Montenegro is recognized as a regional energy hub with a high level of utilization of renewable energy sources and mineral raw materials based on the principles of circular economy and sustainable environment
• Increase innovative use of renewable energy sources
• Increase innovation activities in recycling and waste valorisation
Montenegro has a lot of potential in renewable energy sources. Hydropower provides two thirds of the total electricity generation in the country, but only 17% of the theoretical hydropower potential has been exploited so far. Wind energy has significant potential in areas with high wind speed (above 7 m/s).

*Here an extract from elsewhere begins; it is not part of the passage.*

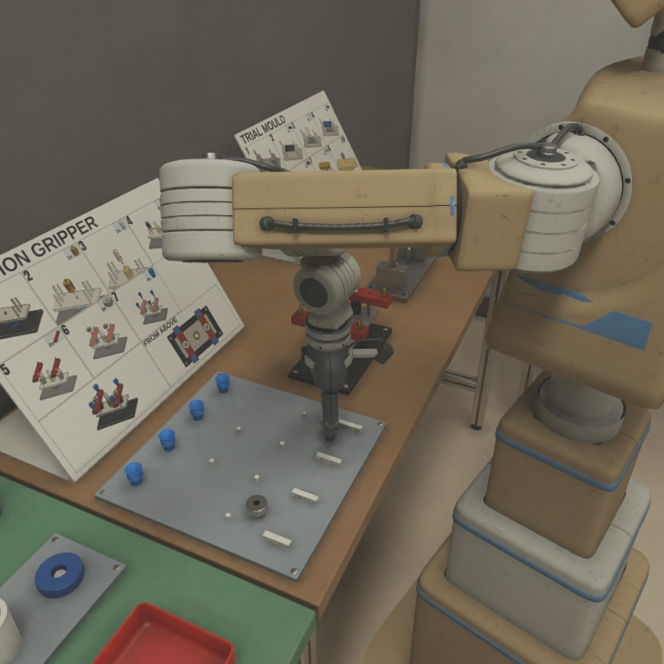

Power generated from wind can reach up to 25% (925 GWh) of annual electricity consumption at the national level. Given that a wind farm was installed in Montenegro at the highest altitude in Europe, one can say that the country has positioned itself as a testing environment for implementation of these technologies in extreme conditions. Solar energy is very promising, because the average number of sunny hours in Montenegro exceeds 2,000 per year, or 2,500 hours per year in the coastal region. There are significant potentials to use wood waste as a source of energy.
The potential lies in solar energy, wind energy, development of smart networks and smart city projects, energy storage systems, integration of prosumers and electrification of transport. Research, innovation and selected transfer of technologies have been recognized as drivers of development under this priority. In the circular economy domain, i.e. the preservation of resources and environment, the potential has been identified in the availability of natural resources and technogenic mineral raw materials for new industrial applications. The largest utilization potential in the industrial waste structure lies with fly ash, red sludge, slag, metal dust and wood waste. The environment in Montenegro is considered one of its key advantages, given that nature is still unpolluted, while the Adriatic Sea is considered one of the cleanest seas in the world. Montenegro has 5 national parks that account for 7.7% of the territory of Montenegro. In addition, Montenegro has numerous nature parks and two UNESCO protected cultural and natural sites.

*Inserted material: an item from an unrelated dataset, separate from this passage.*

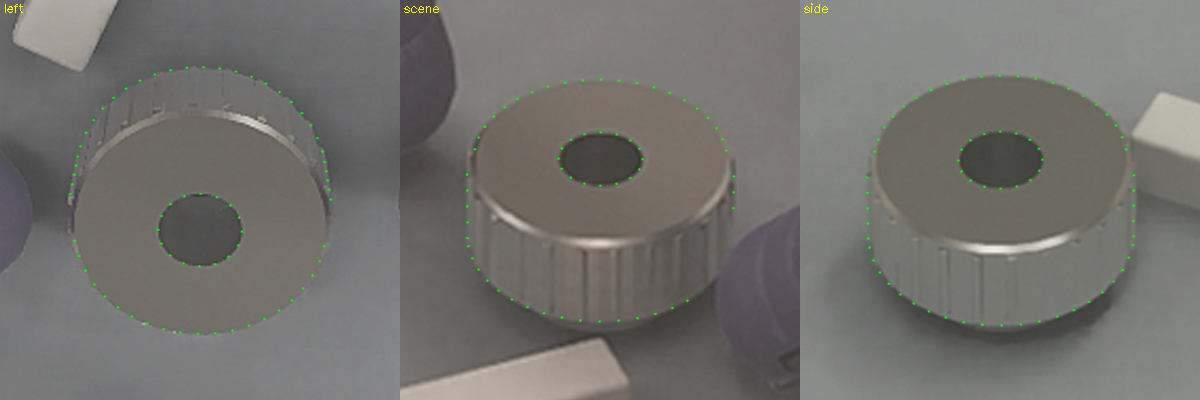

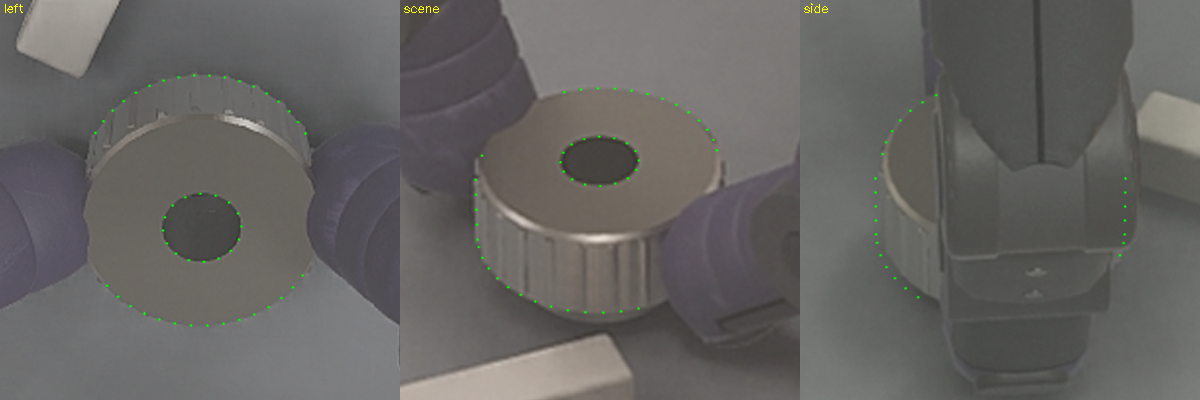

In its growth and development of energy and industrial capacities, Montenegro has decided to ensure compliance of its development needs with environmental and spatial protection standards. In the energy sector, Montenegro is committed to increase the use of energy from renewable sources, with a special focus on the sustainable development of this sector. Numerous projects have been implemented or are being implemented – the construction of mini-hydro power plants, two large wind farms and a large solar power plant. Thus, the energy mix of Montenegro includes hydropower plants with 67.06% (702,895 MW), thermal power plants with 21.47% (225 MW), wind farms with 11.26% (118 MW), and solar power plants with 0.21% (2.233 MW) of the total installed generation capacity. An underwater electrical transmission cable was also installed to connect the electric power systems of Montenegro and Italy, which positions Montenegro as a regional energy hub. Economical, environmentally sound and reliable generation, transmission and consumption of electricity, as well as optimal management, are becoming the main challenges of the modern electricity sector in Montenegro.
The manufacturing industry generates or used to generate major quantities of industrial waste with great utilization potential. Fly ash, red sludge, slag, metal dust and wood waste have the greatest utilization potential in the industrial waste structure. In order to utilize this waste’s potential, its characterization has to be determined first (physical, geochemical and other characteristics), followed by selection and improvement waste management technologies in accordance with the circular economy principles.
At the national level, there are institutions in the academic community with a tradition of research in the sectors of energy and development of industrial materials. These institutions are now investing their efforts in mastering new technologies related to renewable energy sources (in addition to traditional hydropower) and waste recycling. The focus of innovation activities in the energy sector is on the optimization of energy systems and new ways of energy storage, which is very important for energy systems that depend on renewable sources, such as the Montenegrin one, as these sources do not guarantee continuity of supply. In the industrial materials development sector, the focus of innovation activities is on the production of construction materials and adsorbents from industrial waste. There are ambitious small and medium-sized enterprises in the economy that are involved in the development of new technologies related to these sectors.
Regional centre for recycling scrap metal;
Production of energy products from wood waste;
Energy efficiency and improvement of energy balance;
Eco-materials (wood, stone, aluminium etc.) processing and use.
Smart networks and cities;
Development of energy storage systems;
Development of the concept of energy consumers/producers (“prosumers”);
Technologies for utilisation of technogenic mineral raw materials;
Reduction of consumption and CO2 emissions (eco active/passive facilities).